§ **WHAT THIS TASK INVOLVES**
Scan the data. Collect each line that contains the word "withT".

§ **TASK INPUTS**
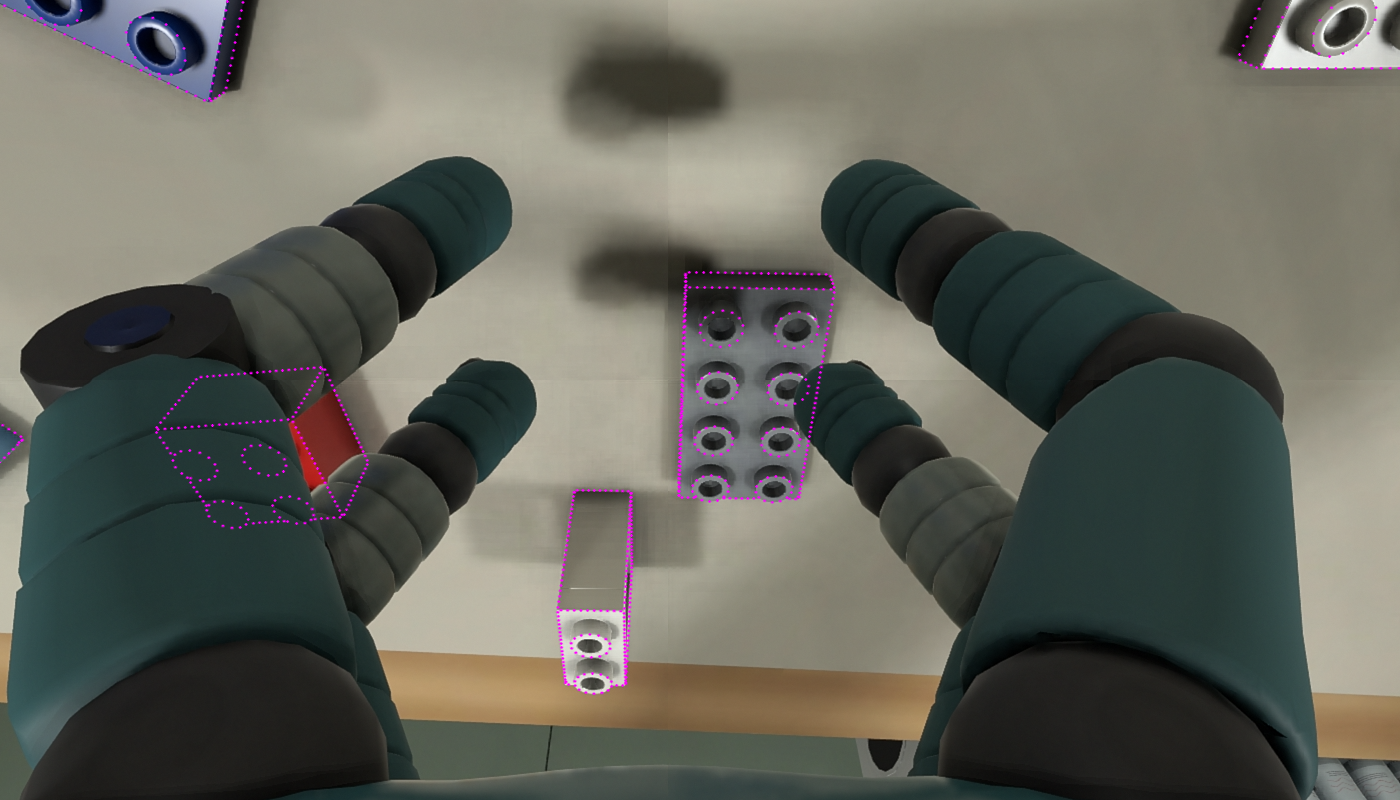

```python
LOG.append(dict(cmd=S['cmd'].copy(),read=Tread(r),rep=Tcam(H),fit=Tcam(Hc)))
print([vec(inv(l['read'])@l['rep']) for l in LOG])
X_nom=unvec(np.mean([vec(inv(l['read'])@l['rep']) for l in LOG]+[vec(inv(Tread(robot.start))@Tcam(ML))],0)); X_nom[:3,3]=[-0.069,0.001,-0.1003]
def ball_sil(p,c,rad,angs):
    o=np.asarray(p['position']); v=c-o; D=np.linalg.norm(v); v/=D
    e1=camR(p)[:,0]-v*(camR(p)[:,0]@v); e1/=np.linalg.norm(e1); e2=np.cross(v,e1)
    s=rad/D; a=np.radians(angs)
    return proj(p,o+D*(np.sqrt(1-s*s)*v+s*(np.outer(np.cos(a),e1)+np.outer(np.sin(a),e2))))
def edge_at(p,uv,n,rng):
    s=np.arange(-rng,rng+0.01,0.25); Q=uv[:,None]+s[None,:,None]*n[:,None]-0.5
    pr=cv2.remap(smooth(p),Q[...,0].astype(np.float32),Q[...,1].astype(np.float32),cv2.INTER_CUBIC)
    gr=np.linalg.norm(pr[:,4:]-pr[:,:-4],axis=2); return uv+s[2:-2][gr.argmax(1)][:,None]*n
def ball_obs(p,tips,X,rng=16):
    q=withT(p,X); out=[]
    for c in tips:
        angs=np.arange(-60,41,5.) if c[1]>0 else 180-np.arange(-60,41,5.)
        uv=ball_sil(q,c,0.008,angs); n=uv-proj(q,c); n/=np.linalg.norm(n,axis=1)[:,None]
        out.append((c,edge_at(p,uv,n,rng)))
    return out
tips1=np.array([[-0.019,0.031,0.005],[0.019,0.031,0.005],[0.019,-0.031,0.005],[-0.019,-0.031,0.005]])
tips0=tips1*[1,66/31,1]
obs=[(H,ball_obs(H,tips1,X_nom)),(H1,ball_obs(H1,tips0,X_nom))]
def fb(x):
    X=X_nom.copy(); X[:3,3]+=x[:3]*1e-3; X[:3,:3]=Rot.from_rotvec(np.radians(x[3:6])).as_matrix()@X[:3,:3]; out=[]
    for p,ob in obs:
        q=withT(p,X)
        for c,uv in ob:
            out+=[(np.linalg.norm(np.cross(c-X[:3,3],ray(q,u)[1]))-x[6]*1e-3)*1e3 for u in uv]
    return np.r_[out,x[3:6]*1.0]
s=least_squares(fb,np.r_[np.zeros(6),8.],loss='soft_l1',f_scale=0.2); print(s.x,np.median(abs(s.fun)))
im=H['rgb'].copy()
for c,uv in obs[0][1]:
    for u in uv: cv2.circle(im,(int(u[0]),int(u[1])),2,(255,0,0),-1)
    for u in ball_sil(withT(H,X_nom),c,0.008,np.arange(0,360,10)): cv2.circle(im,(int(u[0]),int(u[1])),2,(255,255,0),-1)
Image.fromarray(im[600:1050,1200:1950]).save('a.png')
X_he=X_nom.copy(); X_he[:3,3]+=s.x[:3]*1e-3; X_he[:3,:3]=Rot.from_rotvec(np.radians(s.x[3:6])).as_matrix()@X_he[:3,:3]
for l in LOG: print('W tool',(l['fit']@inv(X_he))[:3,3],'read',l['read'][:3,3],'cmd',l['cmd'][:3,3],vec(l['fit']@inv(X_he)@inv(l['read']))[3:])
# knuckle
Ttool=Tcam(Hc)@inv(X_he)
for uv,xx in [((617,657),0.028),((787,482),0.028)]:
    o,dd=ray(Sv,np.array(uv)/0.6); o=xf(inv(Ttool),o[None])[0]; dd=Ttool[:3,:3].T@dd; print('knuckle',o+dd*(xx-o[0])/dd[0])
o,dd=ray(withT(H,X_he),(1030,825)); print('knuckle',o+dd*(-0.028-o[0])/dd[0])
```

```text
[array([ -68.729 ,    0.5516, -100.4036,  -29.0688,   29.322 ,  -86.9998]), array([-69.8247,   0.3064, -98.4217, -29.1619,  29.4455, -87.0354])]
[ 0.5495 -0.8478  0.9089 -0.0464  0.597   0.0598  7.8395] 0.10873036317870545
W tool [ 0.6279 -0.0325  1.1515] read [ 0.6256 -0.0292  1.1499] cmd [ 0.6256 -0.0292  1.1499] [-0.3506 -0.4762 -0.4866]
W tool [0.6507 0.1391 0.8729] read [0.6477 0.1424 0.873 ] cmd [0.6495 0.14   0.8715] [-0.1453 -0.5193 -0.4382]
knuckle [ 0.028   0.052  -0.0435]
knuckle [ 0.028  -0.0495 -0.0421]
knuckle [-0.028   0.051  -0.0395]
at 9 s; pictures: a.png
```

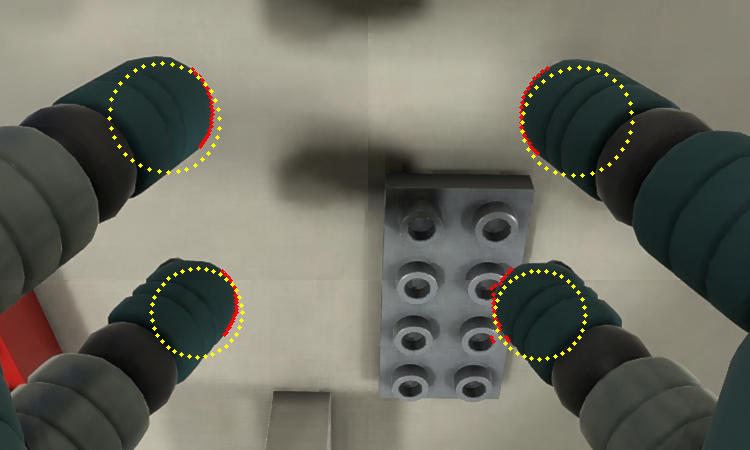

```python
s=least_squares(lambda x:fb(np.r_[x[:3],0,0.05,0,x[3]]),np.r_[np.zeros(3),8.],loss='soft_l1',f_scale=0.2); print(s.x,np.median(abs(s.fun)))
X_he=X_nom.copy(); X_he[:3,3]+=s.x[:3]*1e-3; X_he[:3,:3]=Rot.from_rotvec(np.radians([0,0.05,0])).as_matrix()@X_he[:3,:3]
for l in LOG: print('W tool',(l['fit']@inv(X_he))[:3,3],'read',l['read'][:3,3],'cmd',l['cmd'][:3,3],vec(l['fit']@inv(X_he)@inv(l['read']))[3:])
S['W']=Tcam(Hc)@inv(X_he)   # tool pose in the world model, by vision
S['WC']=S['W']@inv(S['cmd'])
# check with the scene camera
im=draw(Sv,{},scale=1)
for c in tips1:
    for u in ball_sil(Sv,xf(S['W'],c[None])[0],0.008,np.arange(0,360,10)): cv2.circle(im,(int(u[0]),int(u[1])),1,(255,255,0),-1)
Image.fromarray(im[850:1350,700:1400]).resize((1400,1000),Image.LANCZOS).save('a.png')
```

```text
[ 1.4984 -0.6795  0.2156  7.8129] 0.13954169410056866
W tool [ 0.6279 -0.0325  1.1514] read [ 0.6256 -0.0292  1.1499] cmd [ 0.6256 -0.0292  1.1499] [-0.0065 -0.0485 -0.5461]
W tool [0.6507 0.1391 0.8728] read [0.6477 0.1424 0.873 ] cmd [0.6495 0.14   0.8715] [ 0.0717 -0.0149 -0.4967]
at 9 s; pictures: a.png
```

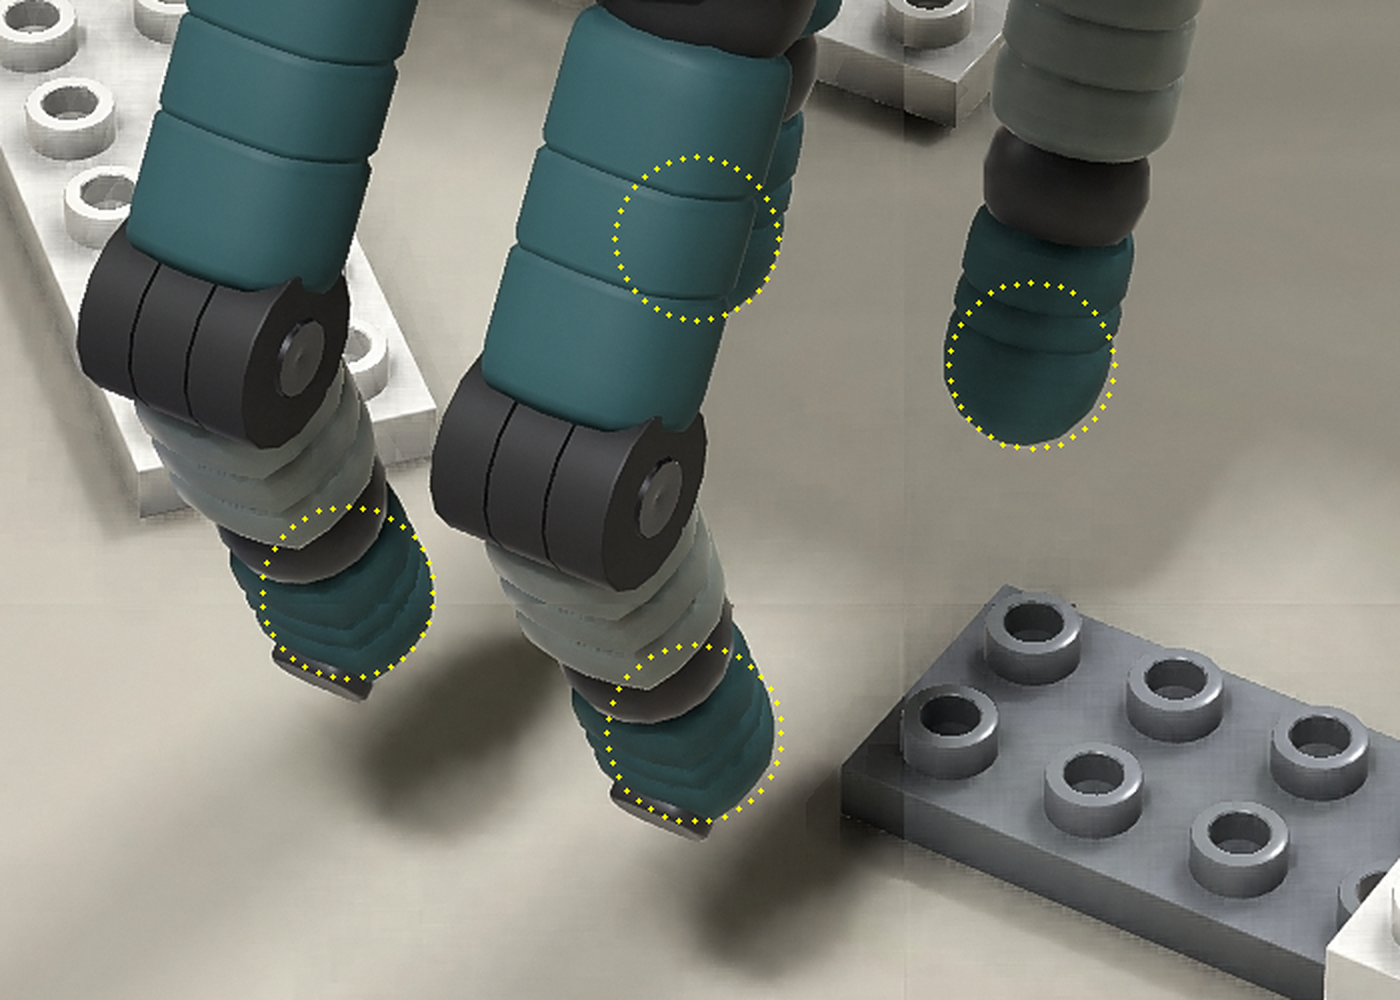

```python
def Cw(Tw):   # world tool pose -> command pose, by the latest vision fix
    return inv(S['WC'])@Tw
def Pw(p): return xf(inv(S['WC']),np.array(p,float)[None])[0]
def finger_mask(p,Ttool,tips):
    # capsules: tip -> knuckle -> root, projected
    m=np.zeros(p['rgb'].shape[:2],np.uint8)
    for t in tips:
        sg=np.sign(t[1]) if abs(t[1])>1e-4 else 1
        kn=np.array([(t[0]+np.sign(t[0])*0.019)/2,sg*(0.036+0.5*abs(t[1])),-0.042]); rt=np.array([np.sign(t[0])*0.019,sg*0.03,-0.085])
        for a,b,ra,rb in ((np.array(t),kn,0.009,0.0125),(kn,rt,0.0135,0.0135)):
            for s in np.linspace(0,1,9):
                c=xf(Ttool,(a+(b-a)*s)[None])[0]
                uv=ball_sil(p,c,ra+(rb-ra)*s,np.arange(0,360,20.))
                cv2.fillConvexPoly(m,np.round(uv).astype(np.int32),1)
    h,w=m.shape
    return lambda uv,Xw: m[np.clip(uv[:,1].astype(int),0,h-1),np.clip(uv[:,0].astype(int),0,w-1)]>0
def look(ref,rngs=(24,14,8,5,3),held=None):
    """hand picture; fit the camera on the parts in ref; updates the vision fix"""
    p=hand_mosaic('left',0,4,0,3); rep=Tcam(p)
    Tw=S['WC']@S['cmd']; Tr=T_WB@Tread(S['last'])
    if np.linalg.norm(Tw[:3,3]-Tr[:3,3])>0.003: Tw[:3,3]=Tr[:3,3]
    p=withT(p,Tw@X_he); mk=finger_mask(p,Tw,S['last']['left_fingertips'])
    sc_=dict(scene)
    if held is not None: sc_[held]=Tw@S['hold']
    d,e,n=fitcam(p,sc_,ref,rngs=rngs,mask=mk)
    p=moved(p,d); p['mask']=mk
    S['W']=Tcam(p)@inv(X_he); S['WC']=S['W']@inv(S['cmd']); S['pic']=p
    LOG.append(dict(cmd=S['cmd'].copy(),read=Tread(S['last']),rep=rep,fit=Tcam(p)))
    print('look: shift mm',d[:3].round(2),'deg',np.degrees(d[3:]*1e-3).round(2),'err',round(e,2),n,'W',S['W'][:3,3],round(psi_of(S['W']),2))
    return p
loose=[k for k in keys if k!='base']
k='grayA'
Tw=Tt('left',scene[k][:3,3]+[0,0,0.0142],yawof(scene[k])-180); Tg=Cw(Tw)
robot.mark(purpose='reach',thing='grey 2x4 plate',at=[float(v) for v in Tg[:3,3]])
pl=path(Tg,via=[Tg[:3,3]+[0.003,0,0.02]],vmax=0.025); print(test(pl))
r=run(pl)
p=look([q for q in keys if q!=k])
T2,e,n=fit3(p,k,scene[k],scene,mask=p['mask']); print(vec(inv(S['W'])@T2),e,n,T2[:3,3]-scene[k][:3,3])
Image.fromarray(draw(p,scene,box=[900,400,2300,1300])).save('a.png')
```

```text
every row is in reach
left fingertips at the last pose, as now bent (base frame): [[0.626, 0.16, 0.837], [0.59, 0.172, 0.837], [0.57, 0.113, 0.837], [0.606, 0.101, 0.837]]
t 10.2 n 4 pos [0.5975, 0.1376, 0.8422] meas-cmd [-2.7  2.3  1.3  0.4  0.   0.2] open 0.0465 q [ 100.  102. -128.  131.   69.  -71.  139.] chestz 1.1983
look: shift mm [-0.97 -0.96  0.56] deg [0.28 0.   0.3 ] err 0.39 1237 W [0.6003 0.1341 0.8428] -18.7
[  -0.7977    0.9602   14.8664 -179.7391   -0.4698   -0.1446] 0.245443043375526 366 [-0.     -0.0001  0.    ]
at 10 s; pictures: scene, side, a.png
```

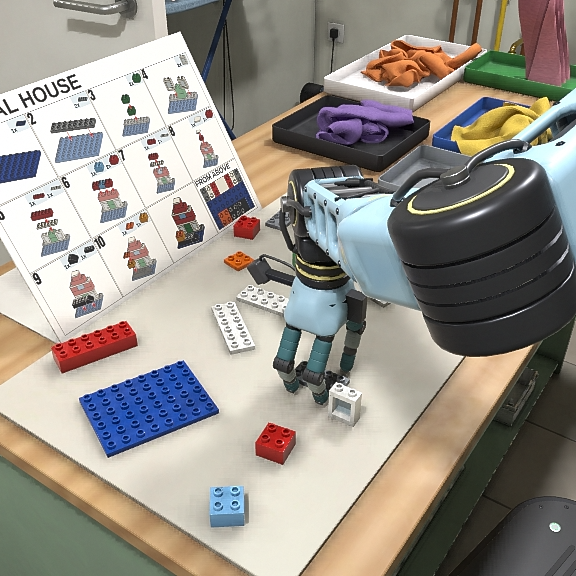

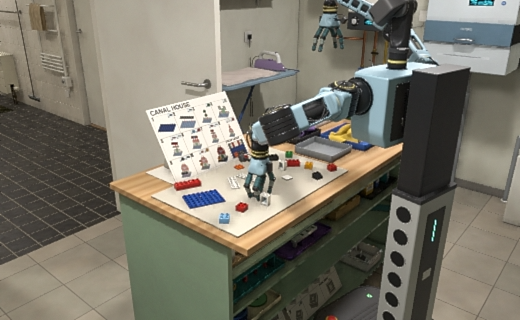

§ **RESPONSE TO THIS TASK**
    q=withT(p,X); out=[]
        q=withT(p,X)
    for u in ball_sil(withT(H,X_nom),c,0.008,np.arange(0,360,10)): cv2.circle(im,(int(u[0]),int(u[1])),2,(255,255,0),-1)
o,dd=ray(withT(H,X_he),(1030,825)); print('knuckle',o+dd*(-0.028-o[0])/dd[0])
    p=withT(p,Tw@X_he); mk=finger_mask(p,Tw,S['last']['left_fingertips'])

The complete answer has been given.